Consolidated assets decreased nearly nine percent to approximately $5.2 billion at December 31, 2009 from the approximate $5.7 billion reported at year-end 2008 (and nearly 19 percent on an annualized linked-quarter basis), as a result of the implementation of the Corporation's capital preservation and balance sheet deleveraging strategies. Consistent with these efforts, total portfolio loans approximated $4.0 billion at December 31, 2009, a 14 percent decline for the year. Total deposits reflected a modest two percent decline to $4.4 billion from the approximate $4.5 billion reported at December 31, 2008, as the Corporation continues to focus on core funding sources.
Capitol's Chairman and CEO Joseph D. Reid said, "To mitigate the economic challenges that Capitol continues to face, we have implemented a strategy to deleverage the consolidated balance sheet and preserve core capital through regional consolidations and selective bank divestitures. These transactions support our objective to redeploy capital and resources to those markets currently facing challenges. We remain focused on enhancing balance sheet strength, improving corporate-wide liquidity and strengthening core capital ratios."
Income taxes, which are subject to significant accounting policies, notably impacted quarterly and year-end operating results. For the year, income tax expense approximated $19 million, despite an operating loss, including an approximate $91 million adjustment reflected at September 30, 2009 to record a valuation allowance to reduce deferred income tax assets to zero. In 2009's fourth quarter, an income tax benefit of nearly $25 million was realized, as changes in federal tax laws permitted the "carryback" of current year losses to the preceding five years, representing amounts anticipated to be refunded in 2010.
Affiliate Bank Divestitures and Regional Bank Consolidations
Capitol previously announced intentions to sell certain affiliate banks. In the fourth quarter, Capitol announced that it had entered into definitive agreements to sell Ohio Commerce Bank, in Beachwood, Ohio and Mountain View Bank of Commerce, in Westminster, Colorado. Additionally, in January 2010 Capitol announced agreements to sell Adams Dairy Bank, in Blue Springs, Missouri, Bank of Las Colinas, in Irving, Texas and Community Bank of Lincoln in Nebraska. These, coupled with two other pending transactions involving affiliates in North Carolina and Illinois, reflect seven divestitures awaiting regulatory approvals and represent more than $450 million of total assets and projected cash proceeds approximating $37 million. The seven pending divestitures, with transaction book value multiples in a range of 1.3x to 1.6x of tangible equity, are expected to be completed in 2010. Sales of Yuma Community Bank and Bank of Santa Barbara were completed in the second half of 2009.
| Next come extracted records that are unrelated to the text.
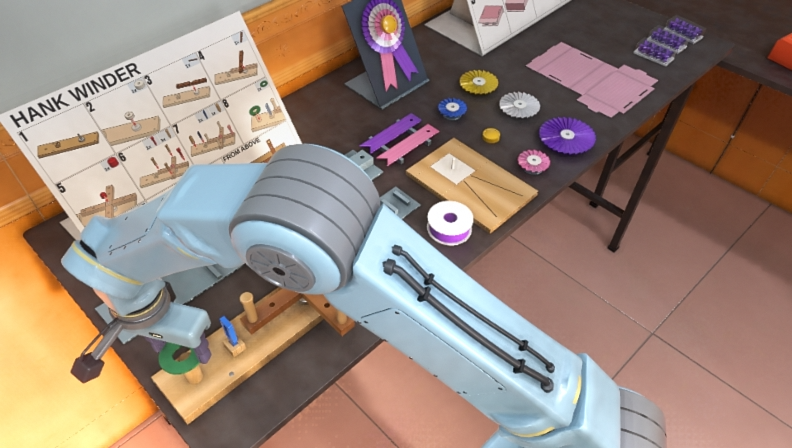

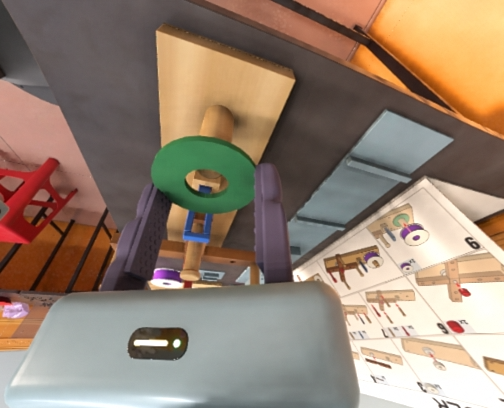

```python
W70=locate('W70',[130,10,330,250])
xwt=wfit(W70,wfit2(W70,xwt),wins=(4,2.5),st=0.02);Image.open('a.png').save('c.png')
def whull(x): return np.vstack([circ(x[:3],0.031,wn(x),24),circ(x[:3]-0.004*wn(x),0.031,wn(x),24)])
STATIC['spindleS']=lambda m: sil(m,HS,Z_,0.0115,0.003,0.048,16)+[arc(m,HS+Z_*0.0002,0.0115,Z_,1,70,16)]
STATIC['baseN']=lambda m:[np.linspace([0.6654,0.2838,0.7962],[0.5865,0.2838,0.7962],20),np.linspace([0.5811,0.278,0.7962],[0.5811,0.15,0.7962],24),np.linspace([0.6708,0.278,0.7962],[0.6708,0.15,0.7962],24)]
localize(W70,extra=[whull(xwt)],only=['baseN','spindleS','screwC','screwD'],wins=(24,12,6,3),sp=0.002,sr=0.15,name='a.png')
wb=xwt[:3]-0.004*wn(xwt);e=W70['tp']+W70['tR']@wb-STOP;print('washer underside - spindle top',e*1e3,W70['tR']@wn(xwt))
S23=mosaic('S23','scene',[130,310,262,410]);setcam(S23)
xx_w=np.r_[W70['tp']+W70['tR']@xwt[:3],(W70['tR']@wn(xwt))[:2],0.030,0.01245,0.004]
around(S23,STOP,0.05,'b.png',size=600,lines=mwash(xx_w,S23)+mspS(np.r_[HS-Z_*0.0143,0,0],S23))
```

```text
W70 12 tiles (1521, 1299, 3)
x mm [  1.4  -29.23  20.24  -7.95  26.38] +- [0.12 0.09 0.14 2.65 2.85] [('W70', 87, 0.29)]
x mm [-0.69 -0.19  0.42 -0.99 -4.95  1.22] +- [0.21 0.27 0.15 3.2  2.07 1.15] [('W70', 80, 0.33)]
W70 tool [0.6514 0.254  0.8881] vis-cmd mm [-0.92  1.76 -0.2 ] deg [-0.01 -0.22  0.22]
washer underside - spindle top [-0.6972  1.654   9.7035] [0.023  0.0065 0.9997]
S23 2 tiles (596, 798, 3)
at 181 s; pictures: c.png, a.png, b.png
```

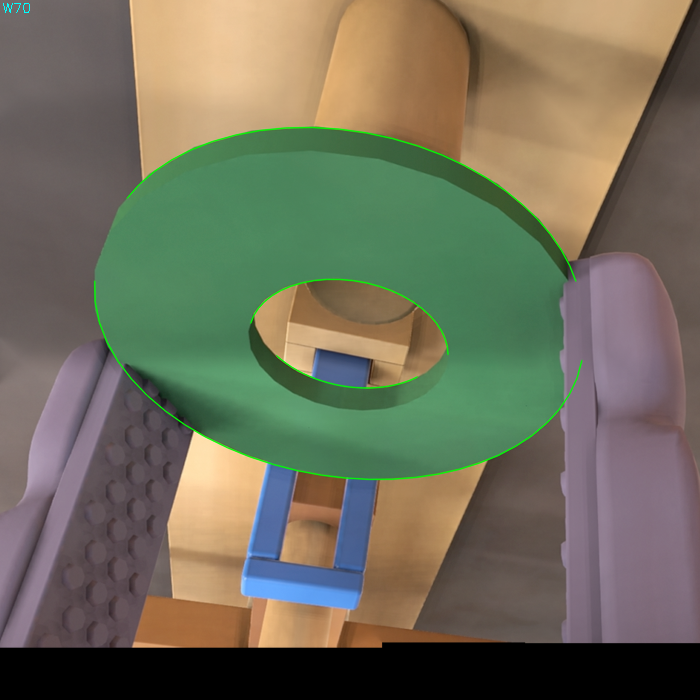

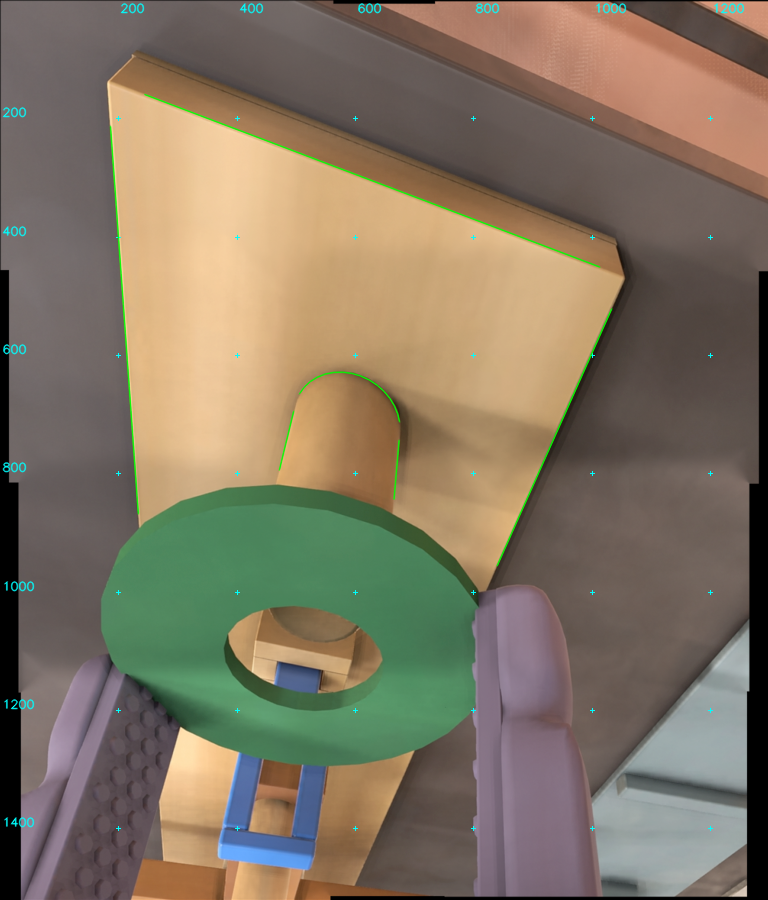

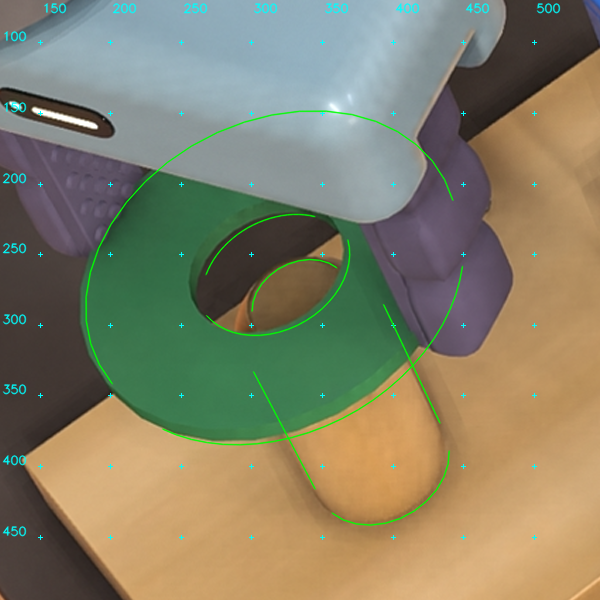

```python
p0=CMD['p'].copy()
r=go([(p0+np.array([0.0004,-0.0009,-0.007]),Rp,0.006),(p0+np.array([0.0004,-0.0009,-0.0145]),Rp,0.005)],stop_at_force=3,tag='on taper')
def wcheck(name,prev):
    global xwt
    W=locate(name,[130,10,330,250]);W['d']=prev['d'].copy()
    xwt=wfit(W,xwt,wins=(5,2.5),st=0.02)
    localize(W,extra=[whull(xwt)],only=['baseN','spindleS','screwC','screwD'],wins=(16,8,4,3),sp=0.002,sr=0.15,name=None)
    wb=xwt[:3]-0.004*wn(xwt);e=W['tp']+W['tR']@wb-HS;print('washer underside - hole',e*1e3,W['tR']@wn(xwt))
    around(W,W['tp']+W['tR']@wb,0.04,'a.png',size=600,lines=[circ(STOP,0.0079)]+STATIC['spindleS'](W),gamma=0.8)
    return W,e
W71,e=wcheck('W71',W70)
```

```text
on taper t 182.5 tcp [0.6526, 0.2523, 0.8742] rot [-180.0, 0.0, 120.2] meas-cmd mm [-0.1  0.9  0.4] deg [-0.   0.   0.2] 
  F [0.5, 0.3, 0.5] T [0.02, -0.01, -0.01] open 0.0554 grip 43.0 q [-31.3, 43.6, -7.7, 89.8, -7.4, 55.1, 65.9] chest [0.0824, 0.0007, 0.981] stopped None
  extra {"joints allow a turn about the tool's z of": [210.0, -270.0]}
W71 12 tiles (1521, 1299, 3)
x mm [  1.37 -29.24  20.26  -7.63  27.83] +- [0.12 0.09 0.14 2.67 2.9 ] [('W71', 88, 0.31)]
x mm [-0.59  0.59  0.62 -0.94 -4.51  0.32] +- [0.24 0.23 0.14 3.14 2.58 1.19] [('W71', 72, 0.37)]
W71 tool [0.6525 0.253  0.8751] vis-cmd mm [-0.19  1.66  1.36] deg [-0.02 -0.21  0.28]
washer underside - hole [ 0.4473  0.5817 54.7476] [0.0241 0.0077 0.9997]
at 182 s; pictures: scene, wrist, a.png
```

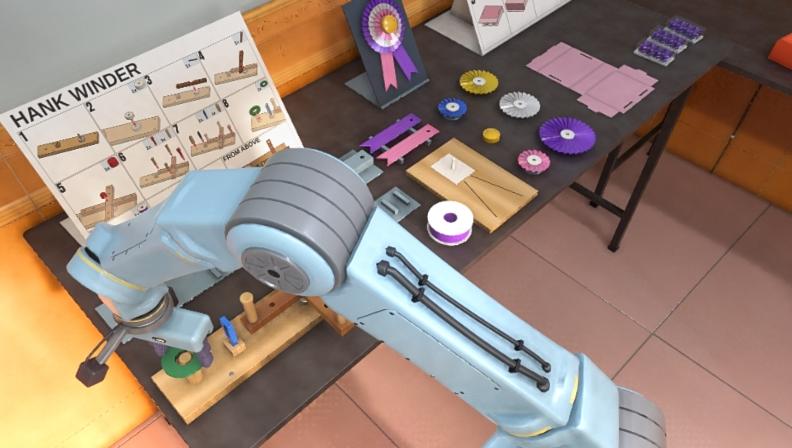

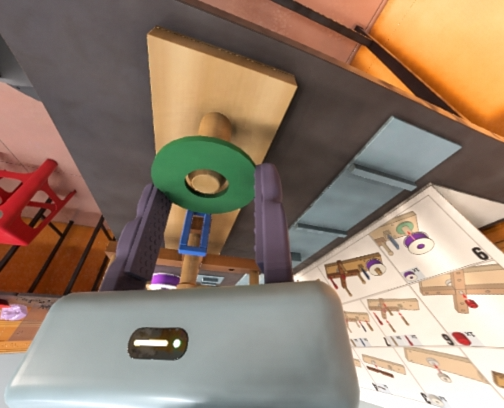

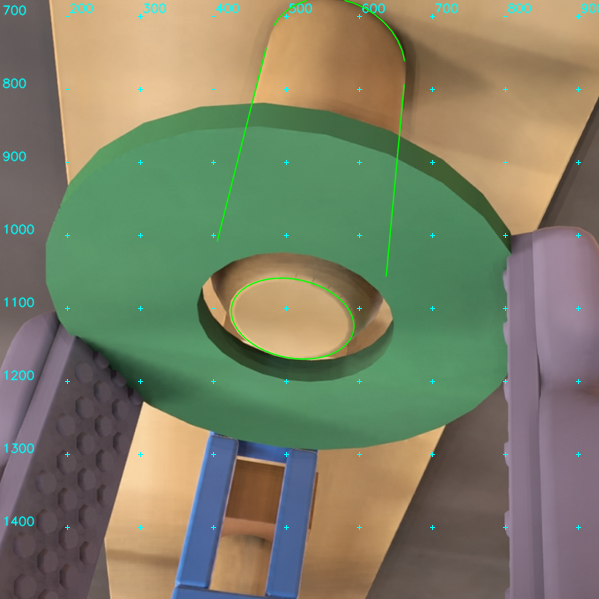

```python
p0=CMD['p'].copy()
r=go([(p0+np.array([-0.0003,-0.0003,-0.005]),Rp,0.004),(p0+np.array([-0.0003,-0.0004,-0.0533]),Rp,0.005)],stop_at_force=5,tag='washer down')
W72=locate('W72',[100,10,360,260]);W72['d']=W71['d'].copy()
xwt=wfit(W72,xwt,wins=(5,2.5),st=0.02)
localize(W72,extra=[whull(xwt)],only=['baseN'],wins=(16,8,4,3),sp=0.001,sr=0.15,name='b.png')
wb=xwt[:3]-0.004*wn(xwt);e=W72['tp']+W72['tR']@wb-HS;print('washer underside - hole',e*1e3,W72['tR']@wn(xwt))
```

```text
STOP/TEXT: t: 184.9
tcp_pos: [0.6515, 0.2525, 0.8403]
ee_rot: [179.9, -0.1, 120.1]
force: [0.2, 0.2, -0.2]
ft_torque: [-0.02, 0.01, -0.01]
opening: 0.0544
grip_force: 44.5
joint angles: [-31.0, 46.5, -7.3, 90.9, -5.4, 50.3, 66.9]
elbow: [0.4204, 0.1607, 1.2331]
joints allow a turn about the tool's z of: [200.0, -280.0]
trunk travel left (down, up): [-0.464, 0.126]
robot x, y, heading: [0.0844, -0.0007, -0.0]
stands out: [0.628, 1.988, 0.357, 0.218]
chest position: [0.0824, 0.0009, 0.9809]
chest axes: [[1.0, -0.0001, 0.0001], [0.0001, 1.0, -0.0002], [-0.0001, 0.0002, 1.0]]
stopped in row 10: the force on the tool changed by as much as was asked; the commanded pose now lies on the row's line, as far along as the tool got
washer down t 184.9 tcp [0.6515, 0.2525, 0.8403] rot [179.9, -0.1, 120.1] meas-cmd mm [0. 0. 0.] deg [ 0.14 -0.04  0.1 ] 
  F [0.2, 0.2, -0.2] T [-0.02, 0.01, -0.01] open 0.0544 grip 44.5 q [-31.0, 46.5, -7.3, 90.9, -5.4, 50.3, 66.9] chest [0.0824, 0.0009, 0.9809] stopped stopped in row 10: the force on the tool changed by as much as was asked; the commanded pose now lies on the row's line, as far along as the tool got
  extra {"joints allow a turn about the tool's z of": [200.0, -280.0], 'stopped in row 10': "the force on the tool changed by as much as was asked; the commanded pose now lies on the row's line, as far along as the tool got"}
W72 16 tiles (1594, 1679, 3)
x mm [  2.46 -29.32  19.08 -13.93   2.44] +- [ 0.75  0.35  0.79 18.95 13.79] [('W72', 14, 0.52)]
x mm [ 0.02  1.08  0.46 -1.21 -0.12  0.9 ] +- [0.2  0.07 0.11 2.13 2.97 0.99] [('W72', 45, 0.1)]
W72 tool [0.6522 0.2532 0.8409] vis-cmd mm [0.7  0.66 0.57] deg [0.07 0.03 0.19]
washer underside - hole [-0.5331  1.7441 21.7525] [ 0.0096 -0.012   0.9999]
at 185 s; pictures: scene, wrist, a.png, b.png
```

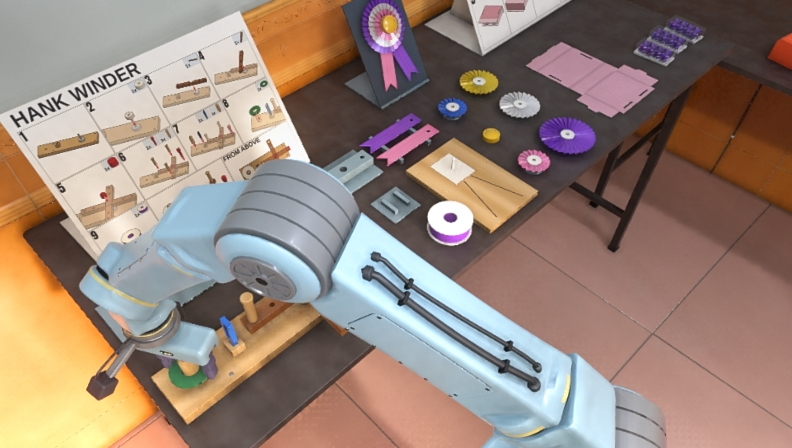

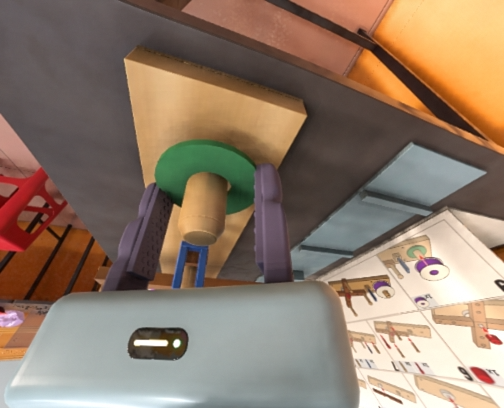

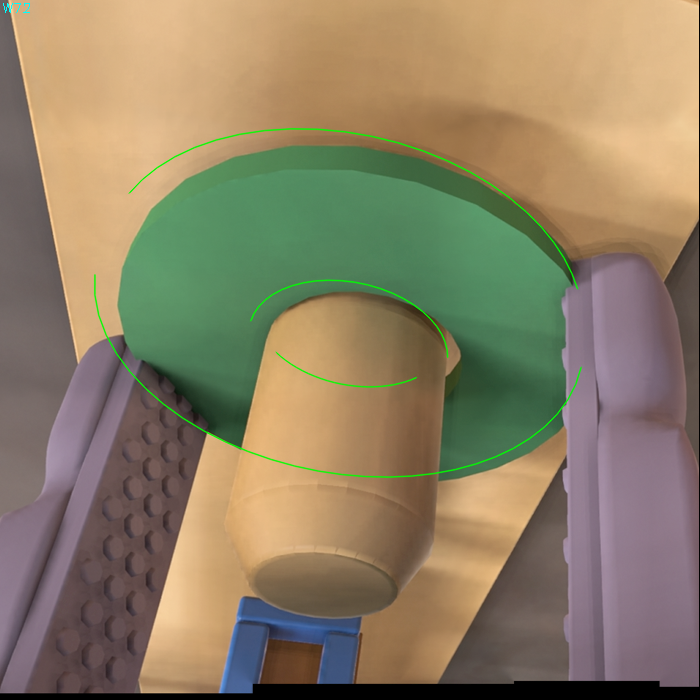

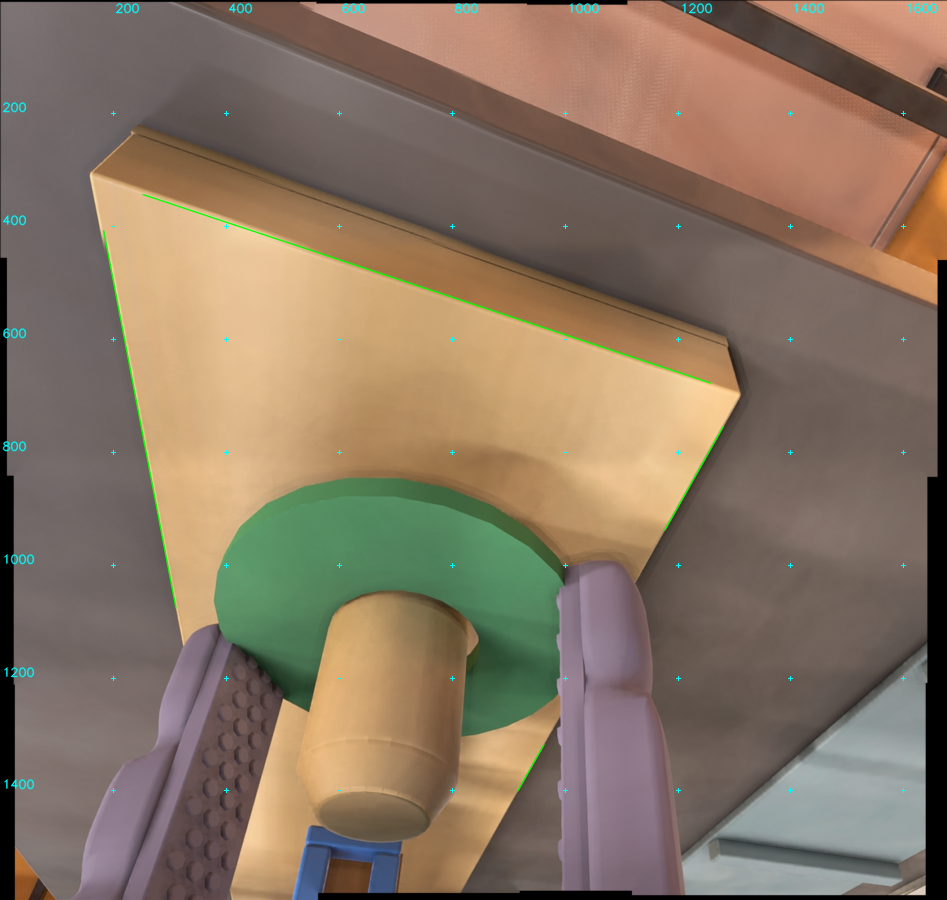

Additionally, Capitol has announced its plans to consolidate affiliate banks in several regions. During the first quarter of 2009, nine Michigan bank affiliates were consolidated into what is today Michigan Commerce Bank, with applications to merge two additional Michigan-based affiliates into this entity currently pending regulatory approval. In the fourth quarter of 2009, six Phoenix, Arizona-based affiliate banks were consolidated and now operate as Sunrise Bank of Arizona. In Nevada, regulatory approval has been received to consolidate four affiliate banks into one charter, effective January 29, 2010 as Bank of Las Vegas. In Washington, the Corporation intends to consolidate four affiliate banks into one charter in 2010, subject to the approval of the banks' shareholders, to operate as Bank of the Northwest.
Mr. Reid further stated, "These selective divestitures and consolidations will allow us to redeploy capital resources into those communities experiencing growth, as well as those markets currently challenged due to the volatile economy. Additionally, these initiatives will improve operational efficiencies within our network and help to strengthen our risk-management oversight nationwide."
Quarterly Performance
In the fourth quarter of 2009, consolidated net operating revenues approximated $44.6 million, a one percent decrease compared to the $45.1 million reported for the same period in 2008, reflecting the impact of a lower earning asset profile over the past twelve months, combined with elevated levels of nonperforming assets causing pressure on net interest income. A concerted effort to focus on core deposit funding sources, as referenced earlier, helped mitigate some of the margin pressure, but elevated levels of nonearning assets coupled with ongoing efforts to build system-wide liquidity yielded modest linked-quarter expansion in the net interest margin, to 3.04 percent from 3.00 percent and reflects slight improvement from 2008's fourth quarter margin of 2.98 percent. Cash and cash equivalents totaled $809 million, or nearly 16 percent of the Corporation's consolidated total assets at December 31, 2009.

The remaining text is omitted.